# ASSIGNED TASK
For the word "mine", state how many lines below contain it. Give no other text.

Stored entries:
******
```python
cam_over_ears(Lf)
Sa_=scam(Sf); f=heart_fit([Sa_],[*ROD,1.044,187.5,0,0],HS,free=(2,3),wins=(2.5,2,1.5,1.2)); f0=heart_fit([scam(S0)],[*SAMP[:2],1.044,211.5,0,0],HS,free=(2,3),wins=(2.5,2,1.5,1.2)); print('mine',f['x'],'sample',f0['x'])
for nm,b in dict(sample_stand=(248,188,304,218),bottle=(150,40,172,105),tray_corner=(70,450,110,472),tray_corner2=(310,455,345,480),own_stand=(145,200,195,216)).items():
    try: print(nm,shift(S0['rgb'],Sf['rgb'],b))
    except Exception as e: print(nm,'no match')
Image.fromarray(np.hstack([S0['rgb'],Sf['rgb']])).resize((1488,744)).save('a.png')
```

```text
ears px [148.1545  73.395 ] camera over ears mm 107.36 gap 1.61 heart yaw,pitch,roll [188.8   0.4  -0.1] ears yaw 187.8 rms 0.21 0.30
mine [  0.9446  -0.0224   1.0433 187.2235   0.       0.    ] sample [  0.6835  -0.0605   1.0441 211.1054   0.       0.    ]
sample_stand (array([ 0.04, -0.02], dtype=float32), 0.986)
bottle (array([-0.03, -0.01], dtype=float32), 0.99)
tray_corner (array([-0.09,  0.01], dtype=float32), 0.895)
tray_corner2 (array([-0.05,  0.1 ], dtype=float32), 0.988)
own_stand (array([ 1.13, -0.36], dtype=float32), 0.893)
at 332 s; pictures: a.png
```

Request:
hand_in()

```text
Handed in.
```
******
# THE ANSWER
2